Here at PwC we adopted the Google collaboration suite in 2015. PwC’s Deals Modelling is using the Google suite every day, but currently only for collaboration not for any financial modelling itself. As far as I can tell, Google Sheets will not replace Excel completely.

New technology: The future of finance departments and financial modelling

In finance departments all over the world, the slow innovation by the large business planning players such as Cognos/TM1, BusinessObjects and Hyperion have resulted in a flight to Excel. 

The gaps left are being filled by a new breed of cloud-based forecasting and reporting tools. And although Tagetik, Adaptive Insights and Anaplan have all positioned themselves against these business forecasting and reporting systems, in reality it’s Excel that they are mostly replacing. 

Anaplan is intuitive enough to be called “Excel in the cloud” but it also brings a single version of the truth, with role-based access and real-time collaboration. It also lifts many of the natural constraints and limitations of Excel, such as changing a formula, and it automatically replicates across every dimension of the model. 

When you become technology agnostic you design better models.

Excel is still used for the vast majority of our work, but for the first time we have a choice. For me, a tool like Anaplan is the future of financial modelling, but it’s not there yet.

New technology: analytics

The burgeoning corporate analytics teams, now commonplace in large organisations, are regularly reaching the extremes of Excel and have embraced a suite of new technologies to meet their need to utilise the vast reserves of organisational data. 

One obvious example of this is Microsoft’s Power BI. As powerful as its name suggests, Power BI is now a stand-alone application. But it still doesn’t replace Excel or, for that matter, any of the other data sources that it draws from. 

The same goes for the other leaders in visualisation or statistical analysis. Tableau, QlikView, R all embarrass Excel at things Excel was never really designed for and, as a result, will become more and more relevant to business. But every single analyst who uses those tools also relies on Excel.

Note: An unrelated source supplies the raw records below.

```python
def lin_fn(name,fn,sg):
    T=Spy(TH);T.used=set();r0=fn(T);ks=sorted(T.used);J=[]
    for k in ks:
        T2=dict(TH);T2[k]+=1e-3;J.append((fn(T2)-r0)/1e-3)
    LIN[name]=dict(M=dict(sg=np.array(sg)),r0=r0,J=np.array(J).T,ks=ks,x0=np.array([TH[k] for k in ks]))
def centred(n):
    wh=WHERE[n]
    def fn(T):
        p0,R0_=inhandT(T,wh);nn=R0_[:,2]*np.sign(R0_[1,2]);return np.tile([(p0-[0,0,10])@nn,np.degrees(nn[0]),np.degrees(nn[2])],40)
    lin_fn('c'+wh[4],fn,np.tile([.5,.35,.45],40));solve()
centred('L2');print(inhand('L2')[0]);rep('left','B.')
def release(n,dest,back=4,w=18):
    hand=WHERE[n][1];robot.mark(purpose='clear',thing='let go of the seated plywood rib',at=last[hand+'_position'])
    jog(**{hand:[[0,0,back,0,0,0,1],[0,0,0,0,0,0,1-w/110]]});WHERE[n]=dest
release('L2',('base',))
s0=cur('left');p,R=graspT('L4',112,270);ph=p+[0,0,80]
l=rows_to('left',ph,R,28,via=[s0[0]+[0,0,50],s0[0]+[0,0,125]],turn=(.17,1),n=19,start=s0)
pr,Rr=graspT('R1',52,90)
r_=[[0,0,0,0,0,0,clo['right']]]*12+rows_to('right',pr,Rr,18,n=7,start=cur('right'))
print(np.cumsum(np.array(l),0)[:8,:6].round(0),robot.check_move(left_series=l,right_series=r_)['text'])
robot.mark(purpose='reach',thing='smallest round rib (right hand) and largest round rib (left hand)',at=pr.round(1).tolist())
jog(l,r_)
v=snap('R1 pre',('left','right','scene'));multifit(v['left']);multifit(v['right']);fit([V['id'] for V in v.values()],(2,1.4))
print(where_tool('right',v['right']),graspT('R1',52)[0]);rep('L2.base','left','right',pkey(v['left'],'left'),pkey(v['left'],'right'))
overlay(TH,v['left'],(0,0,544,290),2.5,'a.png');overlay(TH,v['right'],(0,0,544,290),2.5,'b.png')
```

In fact, it’s clear when you look at Microsoft’s recent announcements that Excel is being positioned as the front-end for finance professionals. Through Excel we will access big data, machine learning, predictive analytics and real-time data. Excel’s not retiring; it’s our cockpit.

New technology: the wish list

One area that I would welcome some disruption is my home of M&A financial modelling. These models are built quickly for important transactions for the use of a diversity of stakeholders such as advisors, lenders, management, equity investors and auditors. The models are large, inherently complex and technically advanced. They manage multiple scenarios and almost constantly changing term sheets, commercial driver relationships and business assumptions. Tens of versions are emailed around over the course of a deal.

What’s needed is a cloud-based single-source-of-the-truth model with the advanced functionality of Excel, that’s transparent and easily audited, that all verified users can immediately access with viewing and editing restrictions appropriate to their role in the transaction, from any device and location without the need for licences/contracts. 

The technology doesn’t exist just yet, but is it too much to hope for?

Conclusion

Given the current pace of new technology, we should expect considerable disruption and innovation in the near future and things we’ve always done in Excel will be done elsewhere – especially in new analytics platforms and cloud-based modelling tools.

However, Excel will likely be with us for another 30 years, given its death would require a technology that replaces every use case of Excel, as well as being able to allow access to, or replace, the need for every one of the billions of spreadsheets created in the past. Perhaps only one company could do it… don’t count out Microsoft just yet.